March 3, 1999

Invasive Group A Streptococcal Infections Update

Dear Infection Control Practitioner:

Please distribute this communication to infectious disease physicians who practice in your hospital, emergency department physicians, laboratory personnel and other interested parties.

An increase in reported invasive group A streptococcal infections (GAS) with dates of onset since December 15, 1998 has been identified in Cook, DuPage, Kane, Lake and McHenry counties; 37 cases have been reported during that interval compared to 34 cases during the same time period in 1998 and a five-year median of 16 cases. The distribution of cases by county is as follows: Cook, 22 cases (3 deaths); DuPage, 3 cases (1 death); Kane, 7 cases (3 deaths); Lake, 4 cases (1 death); and McHenry, 1 case (1 death).

Cases of invasive GAS are usually exposed by direct contact with respiratory secretions of persons who carry this organism in their pharynx. Symptomatic individuals are more communicable than those who are only colonized. Fomites do not play a major role in transmission.

Certain strains of GAS are more likely to cause invasive disease than are others. Although not totally clear why some strains are more likely to cause invasive disease, production of toxins and proteases is believed to be responsible. Necrotizing fasciitis (NF) and streptococcal toxic shock syndrome (STSS) are two particularly severe forms of invasive GAS infection with case fatality rates of approximately 20 percent and 60 percent, respectively. Other forms of invasive GAS have fatality rates between 10 percent and 15 percent.

Although healthy persons can develop invasive GAS infections, most persons who come in contact with a virulent strain of GAS do not develop invasive disease. Those at increased risk are patients with chronic illnesses including cancer, diabetes, those receiving chronic renal dialysis or taking steroids, and persons with breaks in the skin (including patients with varicella).

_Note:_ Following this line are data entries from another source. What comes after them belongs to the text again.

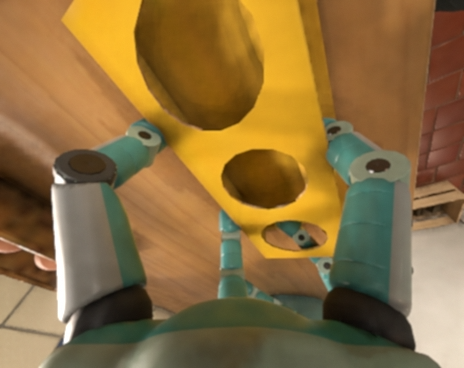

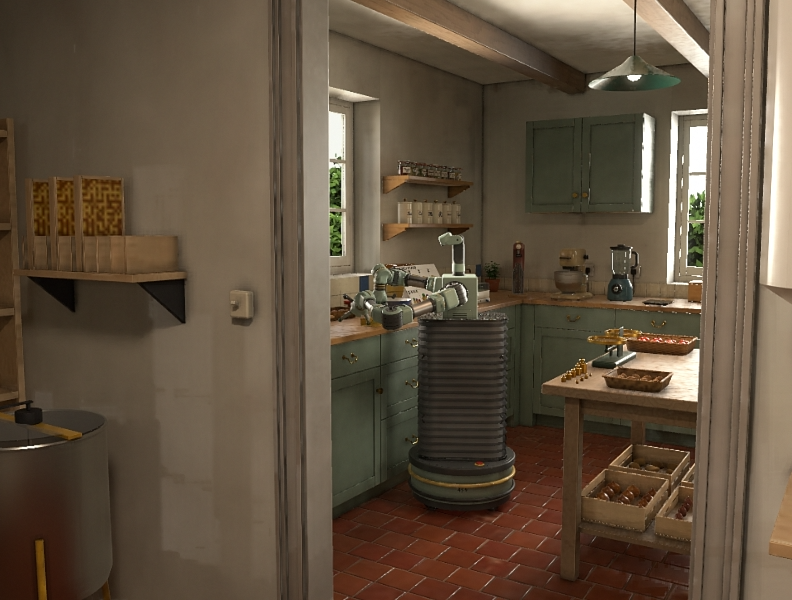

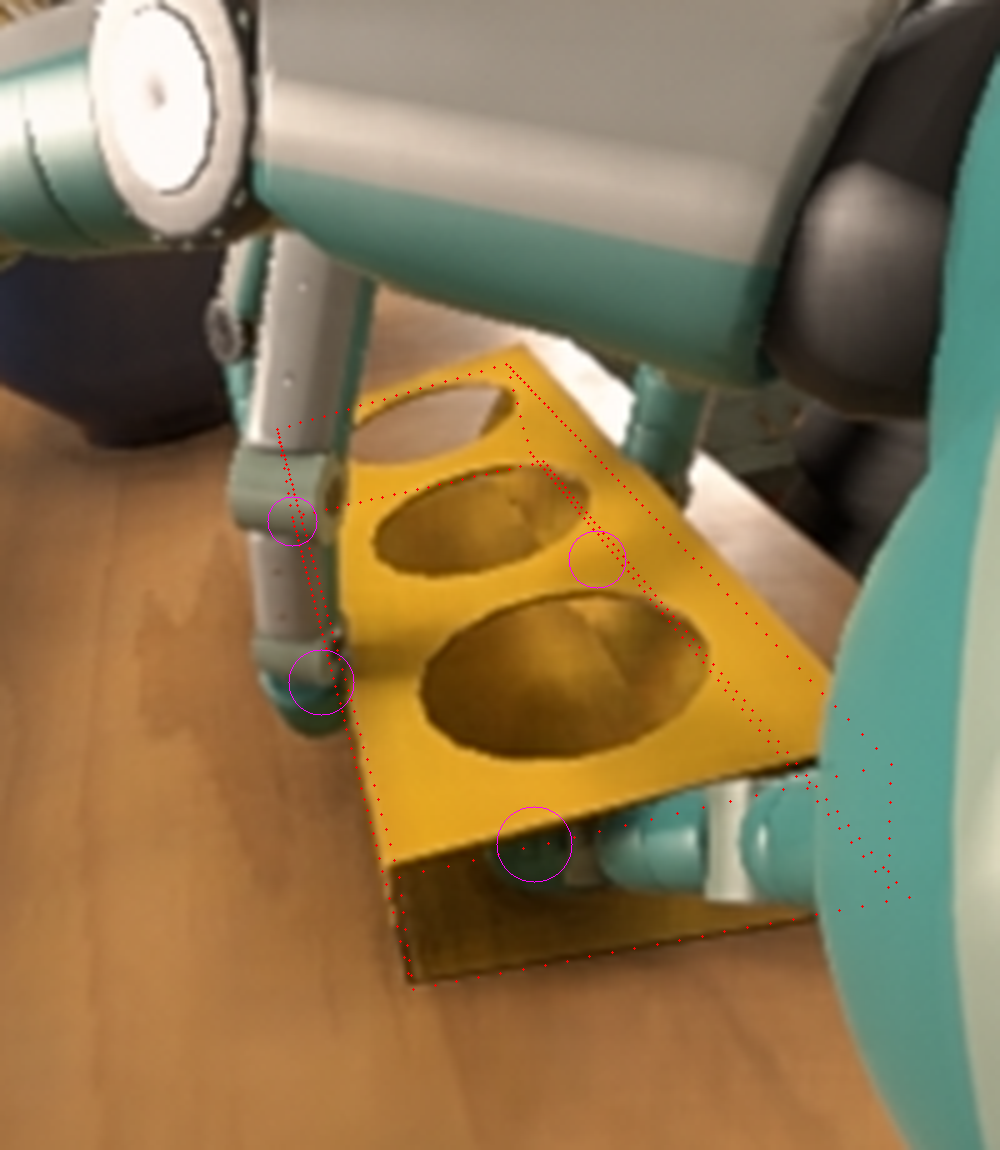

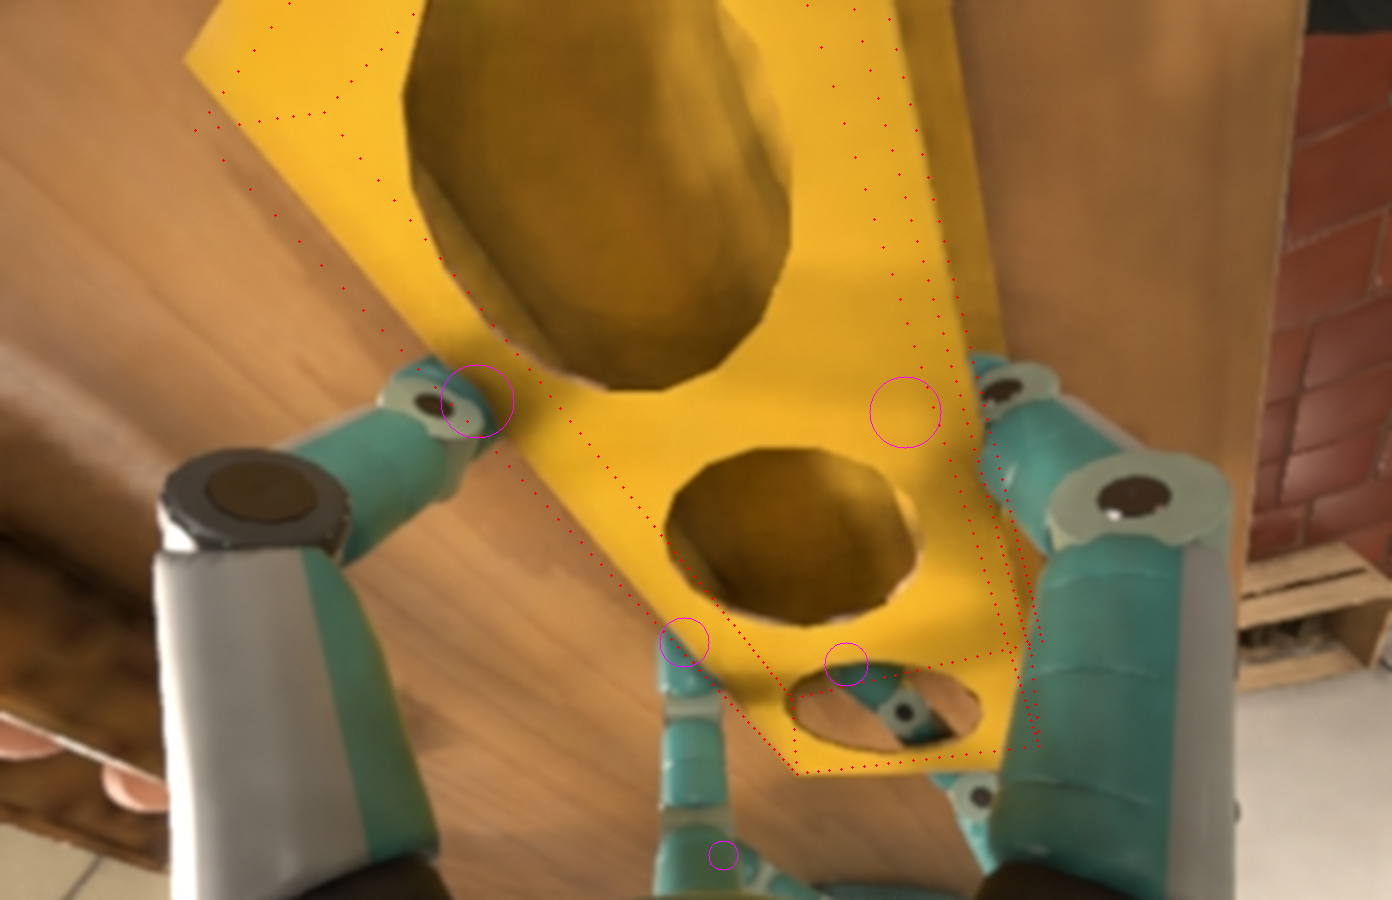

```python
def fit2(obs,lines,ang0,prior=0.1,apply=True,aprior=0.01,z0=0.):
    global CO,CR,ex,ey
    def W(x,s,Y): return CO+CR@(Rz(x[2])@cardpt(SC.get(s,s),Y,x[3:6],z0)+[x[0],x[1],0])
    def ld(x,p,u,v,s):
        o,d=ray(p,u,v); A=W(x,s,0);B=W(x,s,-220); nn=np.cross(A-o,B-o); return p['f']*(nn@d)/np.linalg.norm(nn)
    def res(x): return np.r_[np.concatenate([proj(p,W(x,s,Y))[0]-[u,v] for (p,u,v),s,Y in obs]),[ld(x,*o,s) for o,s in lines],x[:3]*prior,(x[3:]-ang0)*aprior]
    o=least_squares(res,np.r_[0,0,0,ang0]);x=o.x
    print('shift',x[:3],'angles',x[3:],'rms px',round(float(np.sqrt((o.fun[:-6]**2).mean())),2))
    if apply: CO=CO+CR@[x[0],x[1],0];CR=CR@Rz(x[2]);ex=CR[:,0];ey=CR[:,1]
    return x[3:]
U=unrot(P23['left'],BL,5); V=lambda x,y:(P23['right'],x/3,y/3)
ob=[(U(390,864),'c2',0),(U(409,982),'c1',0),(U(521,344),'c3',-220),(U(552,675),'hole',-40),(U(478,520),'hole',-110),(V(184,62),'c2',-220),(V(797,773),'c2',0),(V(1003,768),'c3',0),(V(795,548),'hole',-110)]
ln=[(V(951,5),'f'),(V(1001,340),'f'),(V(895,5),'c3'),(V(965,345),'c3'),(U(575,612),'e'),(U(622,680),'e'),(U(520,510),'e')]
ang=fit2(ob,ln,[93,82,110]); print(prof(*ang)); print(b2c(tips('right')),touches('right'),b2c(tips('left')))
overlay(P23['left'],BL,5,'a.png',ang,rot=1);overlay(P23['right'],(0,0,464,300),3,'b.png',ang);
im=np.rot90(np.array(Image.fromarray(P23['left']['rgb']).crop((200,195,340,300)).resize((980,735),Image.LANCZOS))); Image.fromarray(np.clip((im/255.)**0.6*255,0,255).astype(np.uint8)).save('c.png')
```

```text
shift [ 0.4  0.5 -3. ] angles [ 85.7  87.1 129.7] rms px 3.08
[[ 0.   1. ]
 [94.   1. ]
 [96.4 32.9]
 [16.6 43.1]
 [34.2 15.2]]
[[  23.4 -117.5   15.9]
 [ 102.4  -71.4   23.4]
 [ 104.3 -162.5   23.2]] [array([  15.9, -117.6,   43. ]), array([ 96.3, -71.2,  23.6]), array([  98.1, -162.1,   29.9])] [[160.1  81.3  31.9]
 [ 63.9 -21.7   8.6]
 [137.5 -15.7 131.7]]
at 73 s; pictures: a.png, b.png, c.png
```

Invasive GAS infections can be confirmed by isolating GAS from a normally sterile site.

The need to offer chemoprophylaxis to close contacts of patients with invasive GAS infections is not clearly defined. In 1995, the Centers for Disease Control and Prevention (CDC) convened a working group to develop policy on prophylaxis of household contacts. The working group concluded, in an article published in the Journal of the American Medical Association dated April 15, 1998, that current data are insufficient to make definite recommendations, but that physicians base their decisions on chemoprophylaxis on their

assessment of the risk associated with each individual case. Additionally, the American Academy of Pediatrics, in a statement published January 1, 1998 in Pediatrics makes a similar statement and further states that chemoprophylaxis is not recommended in schools or child care facilities.

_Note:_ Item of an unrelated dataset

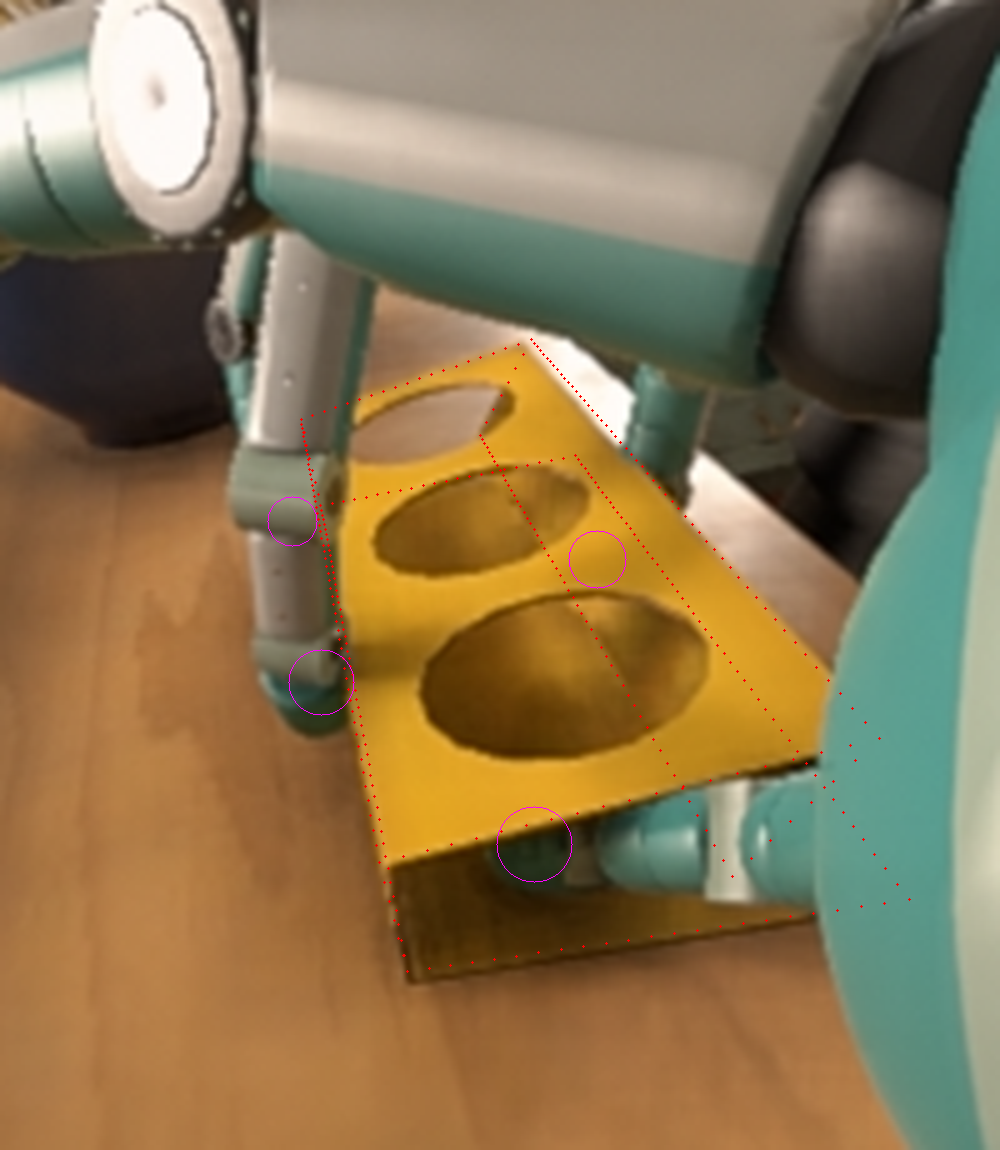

Physicians may wish to consider chemoprophylaxis of persons in close contact to persons with severe invasive GAS infection such as NF and STSS. When chemoprophylaxis is considered, the CDC offers several chemoprophylaxis alternatives:



PEDIATRIC ADULT
1. Azithromycin 12 mg/kg/day PO daily x 5 days 500 mg PO x 1 day, then 250 mg daily x 4 days
2. Cephalexin 30 mg/kg/day PO div q 12 hrs x 10 days 500-1000 mg PO q 12 hrs x 10 days
3. Clindamycin 20 mg/kg/day PO div TID x 10 days (Max 450 mg/day) 150 mg PO TID x 10 days
4. Benzathine Pen
PLUS
Rifampin*
<27 kg 600,000 U IM x 1 or >27 kg 1.2 million units IM x 1

10 mg/kg PO q 12 hrs (max 600 mg/day)
1.2 million units IM x 1

10 mg/kg PO q 12 hrs (max 600 mg/day)
*Rifampin should be administered on days 7, 8, 9 and 10 after injection. Day of injection defined as day 1.
5. Pen VK
PLUS
Rifampin**
25-50 mg/kg/day PO div q 6-8 hrs x 10 days

10 mg/kg PO q 12 hrs (max 600 mg/day)
500 mg PO q 6 hrs x 10 days

10 mg/kg PO q 12 hrs (max 600 mg/day)
**Rifampin should be given on the last four days of penicillin therapy.

Physicians and hospitals should report cases of invasive GAS infection to the local health department as soon as possible. Reporting rules state that such infections should be reported within seven days, but with the current increase reporting immediately by telephone is encouraged.

Hospital laboratories are encouraged to either save isolates of GAS from normally sterile sites or submit these isolates to the Illinois Department of Public Health laboratory, 2121 West Taylor Street, Chicago, Illinois 60612. Future typing of these isolates may be important if future outbreaks or focal clusters are identified.